Human
Eu sou a humanidade.
De arma em punho e bombas nos olhos, espalho guerras em nome da paz.
Sou água e fogo, as ruínas e o progresso, o silêncio e a tempestade, o vento e o sufocar.
Trago em mim a busca incessante pela simplicidade das pérolas e sedas, sou a mera coincidência do encontro avassalador entre o ontem e o agora. Sou meu perfeito mundo e também o seu mundo imperfeito, sua derrota e seu silênciar.
Em meu caminhar cavo as sepulturas que enterram minha própria covardia e gero as novas ideias que implantam velhos ideais.
Sou a humanidade, o concreto e o abstrato, prisão e liberdade, carícia e tortura...sou o tudo... e sou o nada.
O conflito e a arrogância me dão existência e no egoísmo e na opulência minha indiferença venho justificar. Sou a solidão que espalho, o medo, a dor...eu sou o próprio amor!

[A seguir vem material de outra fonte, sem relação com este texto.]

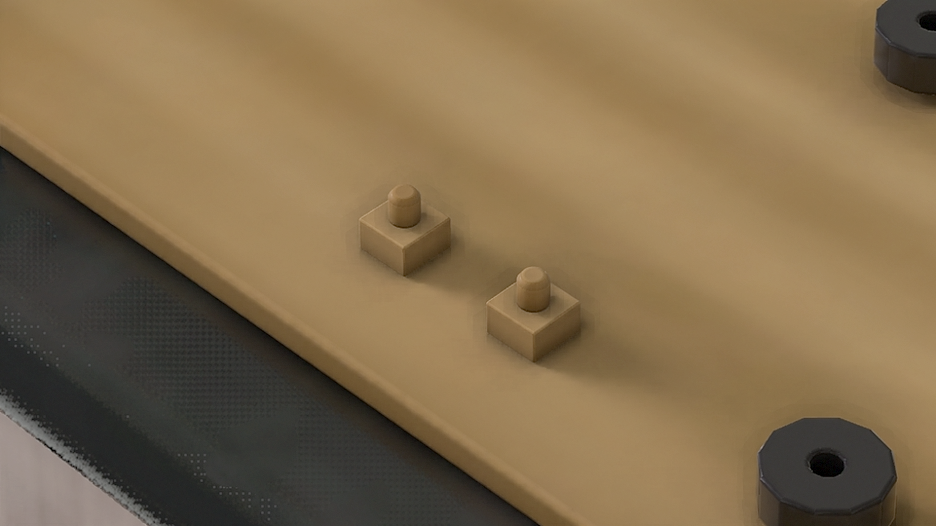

Homem e mulher, criança, jovem e anciã.
Sou a mão que se levanta de punho fechado,
a pedra lançada contra a vidraça blindada,
o carro importado que atropela e foge, o indígena queimado, a lei de papel.

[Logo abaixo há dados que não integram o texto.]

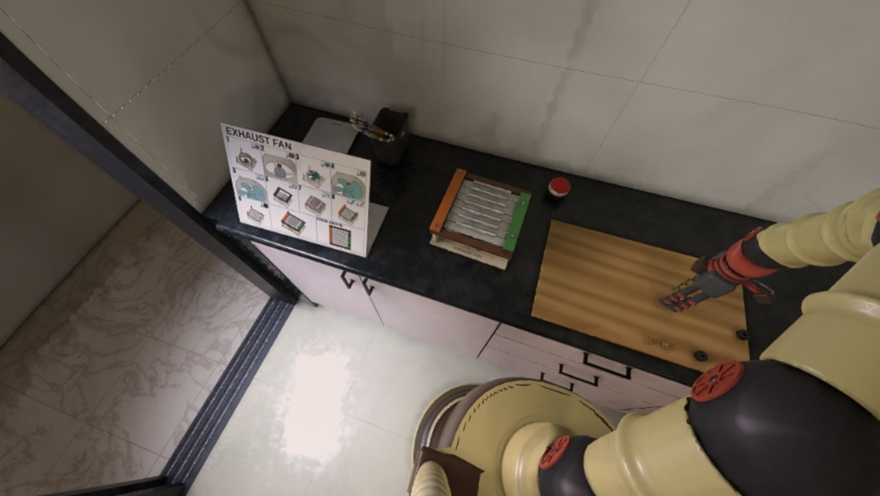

Sou a moça que a propriedade privada jogou pela janela, que ficou na rua crivada de balas, o bandido branco em prisão domiciliar, que financiou a bala e manchou de sangue o uniforme da escola,
o menino negro que "errou" o térreo e pulou do nono andar.
Sou o salto alto gasto nas esquinas escuras das grandes cidades,
a miséria, o excesso, a prostituição. Sou o desfile de moda sem normalidade e a indiferença feita religião.

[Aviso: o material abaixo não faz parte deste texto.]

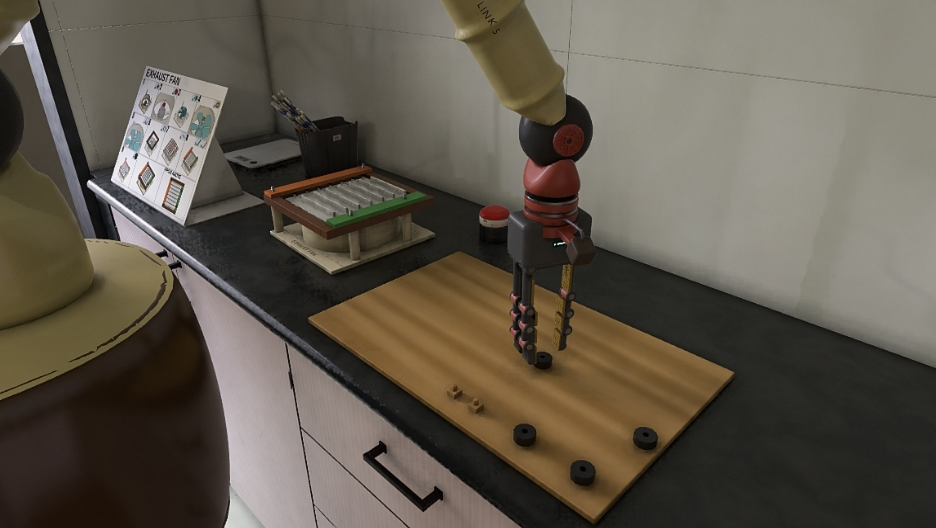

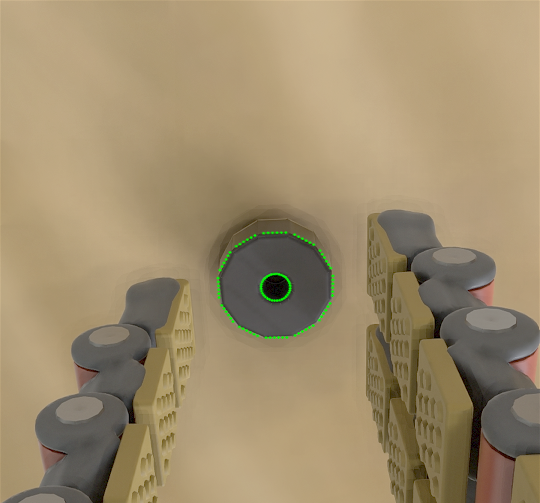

O branco que reclama o racismo reverso de dentro de um carro importado qualquer. O cidadão "de bem" que moraliza a escola enquanto espanca um corpo de mulher.
Sou árvore que cresce no conhecimento dos programas de TV, enquanto as escolas caminham descalças na escravidão moral do analfabetismo.
A gravata, a enxada, o engraxate, o manequim...
Sou criatura e criador, a música e a nota musical, a existência e o vazio.
Sou puta, gay, trans, sou quem morre de frio na porta da loja de grife, sou a chama apagada vagando a rua deserta, o sonho que não se pôde comprar e a nota de dólar que o fez morrer.
Sou a vida que segue sem razão de ser e a esperança que insiste em ainda existir.
O casal de namorados trocando juras de amor, a traição, o engano e a solidão.
Sou as cruzes pregadas na praia, a morte de quem finca e a vida insignificante de quem foi, o silêncio das igrejas e templos, a arma apontada na cara do trabalhador.
Sou o navio de ferro flutuando sobre o oceano e sou a água salgada que o consegue afundar.
Sou uma bolha de sabão sob o sol amazônico de julho e sou a enchente de rejeitos avançando sob o mar.